A Lesson In Wisdom

Clint Morgan

During my college years, I learned the difference between knowledge and wisdom.

My lesson wasn’t based on the definition a friend offered me. He enlightened me by saying “knowledge is knowing that a tomato is a fruit, not a vegetable; wisdom is knowing to not put it in a fruit salad.” I like that, but there is a deeper meaning.

During my first three years at Welch, then known as FWBBC, I was not a star student. Two major objectives shaped those years: have and maintain a C-average to not get drafted. My senior year I married, so the dynamics were different and I actually made all As and Bs.

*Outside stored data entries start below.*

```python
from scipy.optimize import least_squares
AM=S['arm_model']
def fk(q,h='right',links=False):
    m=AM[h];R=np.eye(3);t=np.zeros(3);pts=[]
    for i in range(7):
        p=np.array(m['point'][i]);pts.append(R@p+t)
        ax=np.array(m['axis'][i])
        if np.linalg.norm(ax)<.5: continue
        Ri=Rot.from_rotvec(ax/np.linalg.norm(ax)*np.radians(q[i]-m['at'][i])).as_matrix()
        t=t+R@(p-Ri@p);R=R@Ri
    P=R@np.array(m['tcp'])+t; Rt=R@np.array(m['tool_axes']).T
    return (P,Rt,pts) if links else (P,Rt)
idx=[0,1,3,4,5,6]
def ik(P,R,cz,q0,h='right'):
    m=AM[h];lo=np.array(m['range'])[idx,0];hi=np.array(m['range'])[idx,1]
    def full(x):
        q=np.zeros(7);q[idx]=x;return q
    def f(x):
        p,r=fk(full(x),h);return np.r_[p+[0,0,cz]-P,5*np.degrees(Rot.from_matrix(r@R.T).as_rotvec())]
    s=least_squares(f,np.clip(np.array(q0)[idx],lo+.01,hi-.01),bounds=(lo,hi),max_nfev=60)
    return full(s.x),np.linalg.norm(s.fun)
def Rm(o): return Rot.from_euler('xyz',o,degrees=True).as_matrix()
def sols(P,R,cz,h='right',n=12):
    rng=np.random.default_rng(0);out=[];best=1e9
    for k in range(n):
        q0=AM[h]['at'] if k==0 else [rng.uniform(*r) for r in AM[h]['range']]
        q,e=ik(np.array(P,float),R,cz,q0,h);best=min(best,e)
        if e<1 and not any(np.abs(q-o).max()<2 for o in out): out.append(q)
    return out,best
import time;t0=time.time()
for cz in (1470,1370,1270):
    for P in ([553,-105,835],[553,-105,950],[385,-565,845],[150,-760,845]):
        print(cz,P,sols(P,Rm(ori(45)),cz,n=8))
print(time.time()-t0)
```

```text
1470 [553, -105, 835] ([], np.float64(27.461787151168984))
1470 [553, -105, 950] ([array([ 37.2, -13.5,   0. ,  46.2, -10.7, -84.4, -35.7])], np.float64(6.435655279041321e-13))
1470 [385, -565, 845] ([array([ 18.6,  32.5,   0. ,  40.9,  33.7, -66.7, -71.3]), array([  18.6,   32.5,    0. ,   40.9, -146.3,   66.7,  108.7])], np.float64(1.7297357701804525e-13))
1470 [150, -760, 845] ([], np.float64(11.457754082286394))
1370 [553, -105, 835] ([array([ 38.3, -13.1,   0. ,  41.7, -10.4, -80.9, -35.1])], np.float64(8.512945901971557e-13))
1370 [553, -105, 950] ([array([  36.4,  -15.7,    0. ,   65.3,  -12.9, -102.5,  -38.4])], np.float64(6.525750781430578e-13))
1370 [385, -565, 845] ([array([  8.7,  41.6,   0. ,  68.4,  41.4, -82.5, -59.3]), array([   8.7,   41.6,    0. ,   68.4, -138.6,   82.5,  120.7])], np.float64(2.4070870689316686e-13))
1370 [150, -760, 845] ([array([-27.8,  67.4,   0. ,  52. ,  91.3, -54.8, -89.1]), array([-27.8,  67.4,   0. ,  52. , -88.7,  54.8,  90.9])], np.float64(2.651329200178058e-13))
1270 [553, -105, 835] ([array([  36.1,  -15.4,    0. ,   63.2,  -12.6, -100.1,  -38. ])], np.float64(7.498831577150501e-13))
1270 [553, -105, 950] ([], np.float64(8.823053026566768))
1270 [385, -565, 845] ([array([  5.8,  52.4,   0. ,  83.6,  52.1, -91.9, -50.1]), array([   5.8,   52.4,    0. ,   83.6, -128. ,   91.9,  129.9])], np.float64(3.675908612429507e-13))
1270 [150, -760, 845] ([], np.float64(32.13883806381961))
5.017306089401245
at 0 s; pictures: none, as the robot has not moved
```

In one of my earlier escapades “left of center of the rule book,” I received a nugget of wisdom that altered, for the good, my perspective of the college, my place in that particular structure, and life in general.

Admittedly, I had broken a school rule, and soon thereafter I sat before the discipline committee. The committee was made up of the dean of students, dean of men, student body president, and a faculty member. Not a moment of time before that group could one call enjoyable.

Dr. Charles Thigpen, dean of men at that time, was notorious for shooting stinging verbal arrows of warning at those who strayed from the straight and narrow. On that particular occasion, he was in fine form and he struck with pinpoint accuracy: “Mr. Morgan when you violate the rules of this society, you forfeit your right to move freely within this society.”

I’m not sure why this had such a powerful impact on me, other than for the first time I understood the direct correlation between behavior, punishment, and freedom to enjoy my college years.

I had gained knowledge in the classroom, but I needed wisdom to bridge the gap between knowledge, behavior, and consequences.

Knowledge is a great possession, but wisdom is a true treasure.

Proverbs 3:13-15—Happy is the man that findeth wisdom, and the man that getteth understanding. For the merchandise of it is better than the merchandise of silver, and the gain thereof than fine gold. She is more precious than rubies: and all the things thou canst desire are not to be compared unto her.